I’m sure you’ve all heard or read about the *alarming* news that recently surfaced. The initial news was put out to the U.S. as “running might cause future strokes or heart attacks”. Then, after carefully reading the stories, we learned that the science behind the claims meant extreme running or fitness. Emphasis on extreeeeeeme.
I first told my husband (who has been running for 25+ years) in annoyance, how can “they” tell a nation facing an obesity epidemic that running is bad? Preposterous. Ridiculous! I could just feel Bob Harper’s seething frustration from over on the other side of the country. When news like this surfaces, many of our fellow runners are able to smartly put things into perspective, calming everyone back down again.

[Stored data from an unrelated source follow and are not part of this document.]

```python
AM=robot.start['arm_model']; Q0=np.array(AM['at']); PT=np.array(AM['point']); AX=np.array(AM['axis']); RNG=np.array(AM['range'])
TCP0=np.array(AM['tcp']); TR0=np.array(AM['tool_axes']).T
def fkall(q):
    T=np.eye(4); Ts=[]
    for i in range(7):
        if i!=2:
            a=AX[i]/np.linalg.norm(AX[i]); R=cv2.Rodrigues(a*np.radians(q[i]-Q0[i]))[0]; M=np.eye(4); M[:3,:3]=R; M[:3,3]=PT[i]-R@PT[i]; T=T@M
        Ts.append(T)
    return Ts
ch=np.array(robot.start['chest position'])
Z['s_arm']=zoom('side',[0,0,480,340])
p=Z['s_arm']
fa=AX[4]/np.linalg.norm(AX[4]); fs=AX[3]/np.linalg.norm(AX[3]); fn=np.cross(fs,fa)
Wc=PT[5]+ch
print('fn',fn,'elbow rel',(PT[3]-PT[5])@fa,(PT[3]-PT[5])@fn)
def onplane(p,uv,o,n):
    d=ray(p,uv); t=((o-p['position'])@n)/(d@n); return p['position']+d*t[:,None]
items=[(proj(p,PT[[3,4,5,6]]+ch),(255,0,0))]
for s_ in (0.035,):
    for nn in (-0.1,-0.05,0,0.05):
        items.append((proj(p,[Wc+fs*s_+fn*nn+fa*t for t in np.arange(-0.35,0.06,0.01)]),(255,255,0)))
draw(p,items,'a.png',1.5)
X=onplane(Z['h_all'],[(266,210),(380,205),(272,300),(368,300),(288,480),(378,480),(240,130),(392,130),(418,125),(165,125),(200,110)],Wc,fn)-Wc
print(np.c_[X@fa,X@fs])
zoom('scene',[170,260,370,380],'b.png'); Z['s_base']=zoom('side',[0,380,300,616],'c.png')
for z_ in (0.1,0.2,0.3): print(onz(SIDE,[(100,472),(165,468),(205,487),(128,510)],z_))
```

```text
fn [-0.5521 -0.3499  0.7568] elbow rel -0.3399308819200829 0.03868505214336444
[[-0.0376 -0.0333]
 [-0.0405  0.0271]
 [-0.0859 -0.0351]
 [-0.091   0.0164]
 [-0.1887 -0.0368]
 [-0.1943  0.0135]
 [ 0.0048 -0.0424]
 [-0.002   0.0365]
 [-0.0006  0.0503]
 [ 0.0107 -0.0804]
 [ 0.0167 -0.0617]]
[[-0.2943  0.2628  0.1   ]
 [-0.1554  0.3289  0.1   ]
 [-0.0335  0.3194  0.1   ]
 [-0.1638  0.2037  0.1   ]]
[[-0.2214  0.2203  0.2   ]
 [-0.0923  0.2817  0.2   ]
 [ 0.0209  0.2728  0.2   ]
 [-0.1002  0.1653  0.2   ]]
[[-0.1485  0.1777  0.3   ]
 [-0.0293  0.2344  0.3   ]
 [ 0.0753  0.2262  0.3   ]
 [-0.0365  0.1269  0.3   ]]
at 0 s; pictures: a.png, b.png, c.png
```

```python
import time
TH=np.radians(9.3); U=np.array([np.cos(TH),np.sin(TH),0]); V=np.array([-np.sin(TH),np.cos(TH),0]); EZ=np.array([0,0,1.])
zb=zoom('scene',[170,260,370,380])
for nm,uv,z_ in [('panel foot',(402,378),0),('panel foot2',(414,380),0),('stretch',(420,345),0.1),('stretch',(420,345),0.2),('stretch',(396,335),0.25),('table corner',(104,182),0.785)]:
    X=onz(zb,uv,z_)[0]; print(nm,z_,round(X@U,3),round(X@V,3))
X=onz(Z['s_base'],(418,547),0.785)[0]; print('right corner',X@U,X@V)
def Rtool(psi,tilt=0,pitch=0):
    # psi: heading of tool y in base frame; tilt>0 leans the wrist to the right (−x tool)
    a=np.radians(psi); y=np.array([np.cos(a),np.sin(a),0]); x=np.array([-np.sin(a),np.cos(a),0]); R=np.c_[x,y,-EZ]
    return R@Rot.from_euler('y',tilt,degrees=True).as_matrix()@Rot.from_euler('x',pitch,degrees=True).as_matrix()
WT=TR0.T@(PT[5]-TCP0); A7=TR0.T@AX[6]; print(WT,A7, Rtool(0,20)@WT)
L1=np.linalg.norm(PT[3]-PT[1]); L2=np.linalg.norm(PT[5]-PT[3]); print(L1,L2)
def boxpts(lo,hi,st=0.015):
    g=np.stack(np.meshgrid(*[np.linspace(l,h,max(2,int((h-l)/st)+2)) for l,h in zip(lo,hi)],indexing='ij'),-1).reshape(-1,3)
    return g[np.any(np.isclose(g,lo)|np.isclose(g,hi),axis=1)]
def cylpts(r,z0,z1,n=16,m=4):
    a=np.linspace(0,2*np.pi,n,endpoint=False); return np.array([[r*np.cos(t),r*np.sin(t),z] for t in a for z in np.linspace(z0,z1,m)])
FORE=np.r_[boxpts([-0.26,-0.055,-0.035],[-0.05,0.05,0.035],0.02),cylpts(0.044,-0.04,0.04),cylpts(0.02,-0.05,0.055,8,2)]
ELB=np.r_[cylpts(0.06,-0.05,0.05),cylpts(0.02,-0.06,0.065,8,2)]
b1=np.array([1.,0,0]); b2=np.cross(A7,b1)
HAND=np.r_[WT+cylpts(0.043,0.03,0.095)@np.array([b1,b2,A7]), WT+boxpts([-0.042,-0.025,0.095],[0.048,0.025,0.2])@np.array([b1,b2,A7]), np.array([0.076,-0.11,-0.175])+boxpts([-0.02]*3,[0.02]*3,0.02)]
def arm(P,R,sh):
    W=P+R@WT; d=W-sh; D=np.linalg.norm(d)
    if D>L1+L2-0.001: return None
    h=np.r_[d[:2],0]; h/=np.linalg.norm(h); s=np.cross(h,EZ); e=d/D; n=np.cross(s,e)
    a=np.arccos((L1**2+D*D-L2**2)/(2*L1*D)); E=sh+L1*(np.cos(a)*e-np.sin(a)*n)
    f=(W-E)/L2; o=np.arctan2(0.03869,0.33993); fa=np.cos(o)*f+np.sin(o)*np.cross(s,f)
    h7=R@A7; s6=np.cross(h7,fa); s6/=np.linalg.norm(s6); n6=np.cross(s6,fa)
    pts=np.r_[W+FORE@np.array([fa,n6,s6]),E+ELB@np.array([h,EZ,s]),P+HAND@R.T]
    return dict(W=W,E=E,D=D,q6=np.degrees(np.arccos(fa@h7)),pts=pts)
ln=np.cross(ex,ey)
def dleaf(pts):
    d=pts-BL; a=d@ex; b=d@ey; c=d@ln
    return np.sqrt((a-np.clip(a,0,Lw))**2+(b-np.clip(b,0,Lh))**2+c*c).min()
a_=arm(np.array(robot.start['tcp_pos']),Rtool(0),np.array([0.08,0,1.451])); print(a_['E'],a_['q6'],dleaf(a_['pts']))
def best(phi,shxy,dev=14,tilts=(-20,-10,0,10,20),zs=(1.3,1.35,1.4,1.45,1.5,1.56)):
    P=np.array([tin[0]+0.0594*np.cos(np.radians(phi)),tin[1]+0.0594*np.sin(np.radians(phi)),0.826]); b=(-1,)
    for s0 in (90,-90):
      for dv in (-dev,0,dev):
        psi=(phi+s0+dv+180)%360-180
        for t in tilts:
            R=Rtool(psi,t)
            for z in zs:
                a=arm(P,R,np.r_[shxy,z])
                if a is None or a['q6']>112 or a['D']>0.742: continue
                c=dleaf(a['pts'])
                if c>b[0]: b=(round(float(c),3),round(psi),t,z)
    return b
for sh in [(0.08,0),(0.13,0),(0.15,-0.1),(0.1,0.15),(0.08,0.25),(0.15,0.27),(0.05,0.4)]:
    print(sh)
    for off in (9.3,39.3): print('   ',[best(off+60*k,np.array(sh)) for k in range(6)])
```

Running will most likely not kill you any more or less than driving your car every day. Heart disease, cancer, stroke, and then car crashes are the top most causes of death in the United States. The argument is that extreme running causes problems for the heart that can then cause a stroke or heart attack. I think we all can assume the majority of stroke and heart disease high death rates in the national data are not from runners but from the sedentary and unfit sectors of the population as well as just those with bad luck genetics. In fact, looking at that stroke maps from the CDC, we can see that there are higher occurrences in certain sectors of the country. Obviously, those sectors do not have more extreme runners than other sectors (in fact, those sectors probably have less runners compared to the western sectors since those same sectors appear to have less physically active people).
Stroke data 2000-2006
2009 Age-Adjusted Estimates of the Percentage of Adults Who Are Physically Inactive
I am not an extreme runner and don’t believe I ever will be. I will hopefully one day feel confident and physically capable of tackling a full marathon as a runner, but I am still a ways off from being physically ready. That would be the most “extreme” running I would ever do and might decide to go for it next year.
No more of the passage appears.